Researchers at the National Institute of Standards and Technology (NIST) and at the University of Maryland have developed a step-by-step recipe to produce the atomic-scale devices. Using these instructions, the NIST-led team has become the second in the world to construct a single-atom transistor and the first to fabricate a series of single-electron transistors with atom-scale control over the devices’ geometry.
These type of transistors with only a few atoms have a lot of potential but to understand it completely scientists have to fabricate a lot of these devices which is difficult but this new research shows some hope.
The scientists showed that they could adjust the rate with which electrons flow through a physical gap or electrical barrier precisely in their transistor even though classical physics would forbid the electrons from doing so because they lack enough energy. That strictly quantum phenomenon, known as quantum tunneling, only becomes important when gaps are extremely tiny, such as in the miniature transistors.
The Fabrication Procedure
To fabricate single-atom and few-atom transistors, the team improved on a known technique in which a silicon chip is covered with a layer of hydrogen atoms, which readily bind to silicon. The fine tip of a scanning tunneling microscope then removed hydrogen atoms at selected sites.

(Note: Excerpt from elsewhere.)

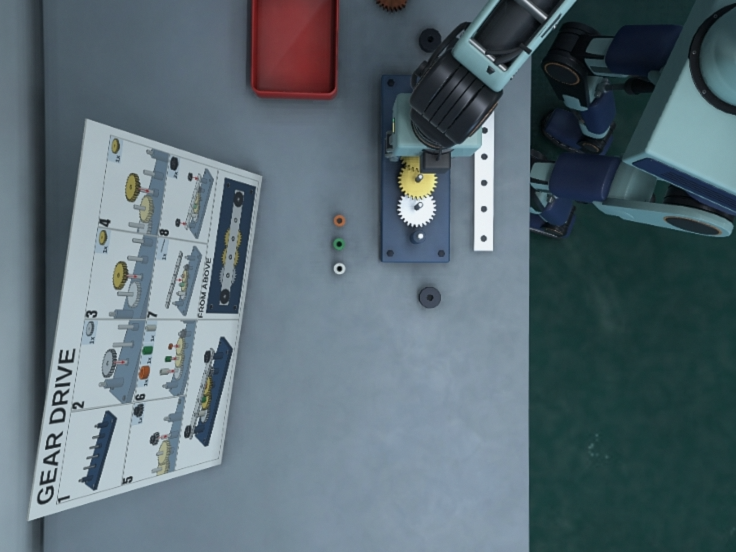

The remaining hydrogen acted as a barrier so that when the team directed phosphine gas (PH3) at the silicon surface, individual PH3 molecules attached only to the locations where the hydrogen had been removed (see animation). The researchers then heated the silicon surface. The heat ejected hydrogen atoms from the PH3 and caused the phosphorus atom that was left behind to embed itself on the surface. With additional processing, bound phosphorous atoms created the foundation of a series of highly stable single- or few-atom devices that have the potential to serve as qubits.
The NIST team improved this method with two steps
- Sealing the phosphorus atoms with protective layers of silicon
- Making electrical contact with the embedded atoms
These two additions appear to have been essential to reliably fabricate many copies of atomically precise devices, NIST researcher Richard Silver said.
“We believe our method of applying the layers provides more stable and precise atomic-scale devices,” said Silver. Having even a single atom out of place can lead to difference in the conductivity and other properties of electrical components.
The team also developed a novel technique for the important step of making electrical contact with the buried atoms so that they can operate as part of a circuit. The NIST scientists gently heated a layer of palladium metal applied to specific regions on the silicon surface that resided directly above selected components of the silicon-embedded device. The heated palladium reacted with the silicon to form an electrically conducting alloy called palladium silicide, which naturally penetrated through the silicon and made contact with the phosphorus atoms.
This process by which they made contact is being considered a major achievement of the research.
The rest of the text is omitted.